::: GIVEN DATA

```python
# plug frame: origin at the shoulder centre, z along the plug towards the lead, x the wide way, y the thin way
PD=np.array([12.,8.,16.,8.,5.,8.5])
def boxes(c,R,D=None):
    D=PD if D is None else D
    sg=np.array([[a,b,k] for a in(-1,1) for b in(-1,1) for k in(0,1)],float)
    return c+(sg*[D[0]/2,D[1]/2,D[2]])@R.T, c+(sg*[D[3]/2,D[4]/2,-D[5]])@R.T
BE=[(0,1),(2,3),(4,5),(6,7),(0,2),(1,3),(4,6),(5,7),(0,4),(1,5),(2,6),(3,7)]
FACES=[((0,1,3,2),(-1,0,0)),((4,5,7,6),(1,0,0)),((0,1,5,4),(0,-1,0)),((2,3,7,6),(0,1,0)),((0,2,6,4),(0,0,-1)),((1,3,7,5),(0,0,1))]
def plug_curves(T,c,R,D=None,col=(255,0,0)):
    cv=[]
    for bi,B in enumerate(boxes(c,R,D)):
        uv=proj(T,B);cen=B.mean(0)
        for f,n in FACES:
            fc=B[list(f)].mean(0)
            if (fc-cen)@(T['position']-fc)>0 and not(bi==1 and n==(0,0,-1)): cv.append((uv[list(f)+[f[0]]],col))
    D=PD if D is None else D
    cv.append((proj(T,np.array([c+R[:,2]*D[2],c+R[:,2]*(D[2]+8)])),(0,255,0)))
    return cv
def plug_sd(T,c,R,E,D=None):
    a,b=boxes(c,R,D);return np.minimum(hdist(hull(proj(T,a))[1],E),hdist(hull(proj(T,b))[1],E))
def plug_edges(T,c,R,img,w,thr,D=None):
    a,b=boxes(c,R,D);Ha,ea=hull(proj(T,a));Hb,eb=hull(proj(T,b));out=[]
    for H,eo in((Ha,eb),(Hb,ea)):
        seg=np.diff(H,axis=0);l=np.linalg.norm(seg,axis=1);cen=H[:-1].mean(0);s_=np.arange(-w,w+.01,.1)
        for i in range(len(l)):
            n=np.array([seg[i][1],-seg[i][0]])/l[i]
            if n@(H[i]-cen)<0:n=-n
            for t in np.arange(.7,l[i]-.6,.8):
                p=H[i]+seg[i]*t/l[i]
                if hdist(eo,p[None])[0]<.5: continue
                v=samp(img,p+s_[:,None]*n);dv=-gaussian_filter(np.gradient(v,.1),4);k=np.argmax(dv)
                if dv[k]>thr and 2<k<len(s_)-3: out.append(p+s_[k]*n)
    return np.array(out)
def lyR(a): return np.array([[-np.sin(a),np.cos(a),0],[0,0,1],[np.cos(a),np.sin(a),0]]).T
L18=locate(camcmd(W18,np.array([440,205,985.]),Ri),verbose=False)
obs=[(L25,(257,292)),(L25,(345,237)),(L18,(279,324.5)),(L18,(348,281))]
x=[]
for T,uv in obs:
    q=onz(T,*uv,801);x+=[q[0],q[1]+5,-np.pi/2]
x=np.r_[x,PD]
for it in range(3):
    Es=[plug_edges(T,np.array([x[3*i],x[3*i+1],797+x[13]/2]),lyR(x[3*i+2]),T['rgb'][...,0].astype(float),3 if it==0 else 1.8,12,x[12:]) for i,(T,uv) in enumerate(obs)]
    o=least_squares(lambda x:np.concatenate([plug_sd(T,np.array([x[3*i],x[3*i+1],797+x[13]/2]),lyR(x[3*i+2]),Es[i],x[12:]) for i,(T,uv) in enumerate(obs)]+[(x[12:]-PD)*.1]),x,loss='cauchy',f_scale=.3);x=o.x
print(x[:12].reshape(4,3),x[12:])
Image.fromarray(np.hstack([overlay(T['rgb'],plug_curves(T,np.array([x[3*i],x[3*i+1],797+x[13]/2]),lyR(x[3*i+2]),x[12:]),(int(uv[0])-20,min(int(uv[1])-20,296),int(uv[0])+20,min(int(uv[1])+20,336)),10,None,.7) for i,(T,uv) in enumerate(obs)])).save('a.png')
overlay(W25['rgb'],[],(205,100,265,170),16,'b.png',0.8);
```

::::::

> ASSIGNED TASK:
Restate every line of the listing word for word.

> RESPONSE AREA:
```python
# plug frame: origin at the shoulder centre, z along the plug towards the lead, x the wide way, y the thin way
PD=np.array([12.,8.,16.,8.,5.,8.5])
def boxes(c,R,D=None):
    D=PD if D is None else D
    sg=np.array([[a,b,k] for a in(-1,1) for b in(-1,1) for k in(0,1)],float)
    return c+(sg*[D[0]/2,D[1]/2,D[2]])@R.T, c+(sg*[D[3]/2,D[4]/2,-D[5]])@R.T
BE=[(0,1),(2,3),(4,5),(6,7),(0,2),(1,3),(4,6),(5,7),(0,4),(1,5),(2,6),(3,7)]
FACES=[((0,1,3,2),(-1,0,0)),((4,5,7,6),(1,0,0)),((0,1,5,4),(0,-1,0)),((2,3,7,6),(0,1,0)),((0,2,6,4),(0,0,-1)),((1,3,7,5),(0,0,1))]
def plug_curves(T,c,R,D=None,col=(255,0,0)):
    cv=[]
    for bi,B in enumerate(boxes(c,R,D)):
        uv=proj(T,B);cen=B.mean(0)
        for f,n in FACES:
            fc=B[list(f)].mean(0)
            if (fc-cen)@(T['position']-fc)>0 and not(bi==1 and n==(0,0,-1)): cv.append((uv[list(f)+[f[0]]],col))
    D=PD if D is None else D
    cv.append((proj(T,np.array([c+R[:,2]*D[2],c+R[:,2]*(D[2]+8)])),(0,255,0)))
    return cv
def plug_sd(T,c,R,E,D=None):
    a,b=boxes(c,R,D);return np.minimum(hdist(hull(proj(T,a))[1],E),hdist(hull(proj(T,b))[1],E))
def plug_edges(T,c,R,img,w,thr,D=None):
    a,b=boxes(c,R,D);Ha,ea=hull(proj(T,a));Hb,eb=hull(proj(T,b));out=[]
    for H,eo in((Ha,eb),(Hb,ea)):
        seg=np.diff(H,axis=0);l=np.linalg.norm(seg,axis=1);cen=H[:-1].mean(0);s_=np.arange(-w,w+.01,.1)
        for i in range(len(l)):
            n=np.array([seg[i][1],-seg[i][0]])/l[i]
            if n@(H[i]-cen)<0:n=-n
            for t in np.arange(.7,l[i]-.6,.8):
                p=H[i]+seg[i]*t/l[i]
                if hdist(eo,p[None])[0]<.5: continue
                v=samp(img,p+s_[:,None]*n);dv=-gaussian_filter(np.gradient(v,.1),4);k=np.argmax(dv)
                if dv[k]>thr and 2<k<len(s_)-3: out.append(p+s_[k]*n)
    return np.array(out)
def lyR(a): return np.array([[-np.sin(a),np.cos(a),0],[0,0,1],[np.cos(a),np.sin(a),0]]).T
L18=locate(camcmd(W18,np.array([440,205,985.]),Ri),verbose=False)
obs=[(L25,(257,292)),(L25,(345,237)),(L18,(279,324.5)),(L18,(348,281))]
x=[]
for T,uv in obs:
    q=onz(T,*uv,801);x+=[q[0],q[1]+5,-np.pi/2]
x=np.r_[x,PD]
for it in range(3):
    Es=[plug_edges(T,np.array([x[3*i],x[3*i+1],797+x[13]/2]),lyR(x[3*i+2]),T['rgb'][...,0].astype(float),3 if it==0 else 1.8,12,x[12:]) for i,(T,uv) in enumerate(obs)]
    o=least_squares(lambda x:np.concatenate([plug_sd(T,np.array([x[3*i],x[3*i+1],797+x[13]/2]),lyR(x[3*i+2]),Es[i],x[12:]) for i,(T,uv) in enumerate(obs)]+[(x[12:]-PD)*.1]),x,loss='cauchy',f_scale=.3);x=o.x
print(x[:12].reshape(4,3),x[12:])
Image.fromarray(np.hstack([overlay(T['rgb'],plug_curves(T,np.array([x[3*i],x[3*i+1],797+x[13]/2]),lyR(x[3*i+2]),x[12:]),(int(uv[0])-20,min(int(uv[1])-20,296),int(uv[0])+20,min(int(uv[1])+20,336)),10,None,.7) for i,(T,uv) in enumerate(obs)])).save('a.png')
overlay(W25['rgb'],[],(205,100,265,170),16,'b.png',0.8);
```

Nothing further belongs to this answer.